Enysoraya

Pkbm homeschooling the best...

Selengkapnya
Navigasi Web

TROPHY UNTUK DUA KAKEK

Trophy Untuk Dua Kakek

Sayup-sayup terdengar suara adzan subuh dari Masjid Al Hikmah dusun Tambak Bayan Sleman Yogyakarta. Suara ayam berkokok hanya satu dua yang terdengar. Maklum sekarang ini rakyat kota sudah tidak hobi memelihara ayam untuk membangunkan dirinya. Karena dijaman modern ini banyak alat canggih untuk membangunkan manusia dari tidur lelapnya. Ada alarm yang bisa dibunyikan kapan saja sesuai dengan kebutuhan. Tapi tidak dengan mbah Narto. Mbah Narto lebih suka dibangunkan oleh suara halus sang istri. Sang istri yang dipanggilnya dengan jeng Ninik itu selalu setia membangun mbah Narto ketika jam menunjukkan pukul 02.30 dini hari. Jeng Ninik selalu bangun lebih awal dari suaminya. Karena diusianya yang memasuki 60 tahun itu ada alarm khusus yang membuatnya terbangun di tengah malam.

Yaa alarm kontak batinnya dengan Sang Kholik hingga membuatnya selalu terbangun ditengah malam untuk bersujud kepada Yang Maha Kuasa. Dengan tangannya yang basah karena air wudhu dibangunkannya sang suami untuk bersama-sama menuju ridho Illahi.

Mbah Narto hanyalah sekian juta dari kakek-kakek yang ada di dunia ini. Rambutnya yang sudah memutih semua adalah wujud nyata dari usianya yang sudah memasuki senja. Mbah Narto dan Jeng Ninik adalah warga asli Yogyakarta. Mereka dilahirkan, dibesarkan, menikah, menggapai impian semua mereka lakukan di tanah kelahiran tercinta mereka Yogyakarta. Mbah Narto yang berprofesi sebagai guru tari sangat mencintai kebudayaan daerahnya.
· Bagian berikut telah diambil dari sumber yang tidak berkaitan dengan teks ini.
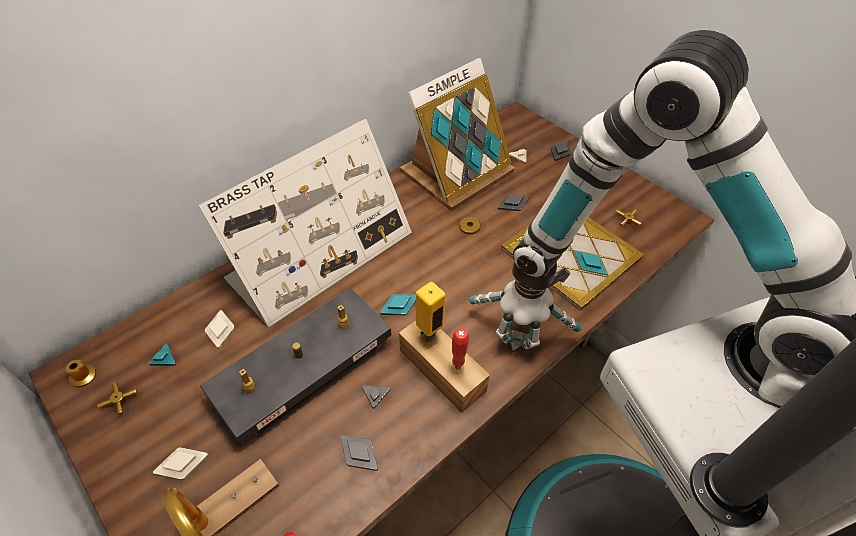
Mbah Narto selalu setia menjaga sanggarnya yang diberi nama “Sanggar Tari Lestari”.

Lestari nama sanggar yang diberikan oleh kakek buyutnya agar sanggar tarinya tetap lestari sehingga kebudayaan daerahnya dapat terjaga. Kakek buyut Mbah Narto sangat mengagumi dan mencintai kebudayaan Jawa khususnya Yogyakarta. Segala jenis tari hampir dikuasai Mbah Narto. Mulai dari tari tradisional hingga tarian modern. Tari Golek Ayun-ayun, tari Beksan Srikandi Suradewati, tari Arjuna Wiwaha, tari Langen Mandra Wanara, tari Angguk, dan tari Golek Menak. Tari diatas tarian yang sudah melekat di tubuh Mbah Narto dan Jeng Ninik istrinya.
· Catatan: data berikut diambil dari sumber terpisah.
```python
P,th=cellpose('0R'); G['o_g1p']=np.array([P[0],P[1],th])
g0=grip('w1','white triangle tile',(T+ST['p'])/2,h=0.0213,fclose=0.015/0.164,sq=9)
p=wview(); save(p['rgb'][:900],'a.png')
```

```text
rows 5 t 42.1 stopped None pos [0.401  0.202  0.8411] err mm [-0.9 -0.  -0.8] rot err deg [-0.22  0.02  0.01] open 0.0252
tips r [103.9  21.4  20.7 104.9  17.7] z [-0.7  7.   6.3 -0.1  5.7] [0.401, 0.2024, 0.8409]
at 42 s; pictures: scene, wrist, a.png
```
Jeng Ninik dan Mbah Narto adalah dua tokoh manusia yang sangat mencintai budayanya. Hidupnya adalah nafas tari yang sudah menyatu dalam jiwanya. Mereka tak terpengaruh oleh budaya baru yang dibawa oleh orang dari luar Yogyakarta. Penampilan Mbah Narto dan Jeng Ninik tetap sederhana. Mbah Narto tetap setia memakai baju surjan, blangkon bila ada acara-acara yang menurut Mbah Narto harus tampil resmi dengan cirri khasnya. Sandal yang sering digunakan juga sandal selop khas keratin yang biasa dipakai oleh orang-orang keraton. Sedangkan Jeng Ninik tetap setia dengan baju sabukwala paditenan. Koleksi pakaian Jeng Ninik yang begitu banyak di almari kunonya. Koleksi busana Jeng Ninik tersusun rapi di almarinya ada nyamping batik, baju katun, ikat pinggang pinggang kamus songkoten dan semuanya menjadi pemandangan yang indah untuk Jeng Ninik. Jeng Ninik adalah mbah putrid yang tak pernah bosan bercerita tentang masa mudanya kepada cucunya dan seorang wanita yang sederhana tapi sangat anggun bila ia telah kenakan koleksi busananya yang mencerminkan wanita Indonesia. Jeng Ninik sering tersenyum cantik saat bercermin di kamarnya. Tentu saja Mbah Narto akan setia untuk menggodanya. Jadilah pasangan yang sudah tua ini bernostalgia mengenang saat mereka muda dulu dan kamar mereka berdua adalah saksi bisu kisah cinta abadi Mbah Narto dan Jeng Ninik.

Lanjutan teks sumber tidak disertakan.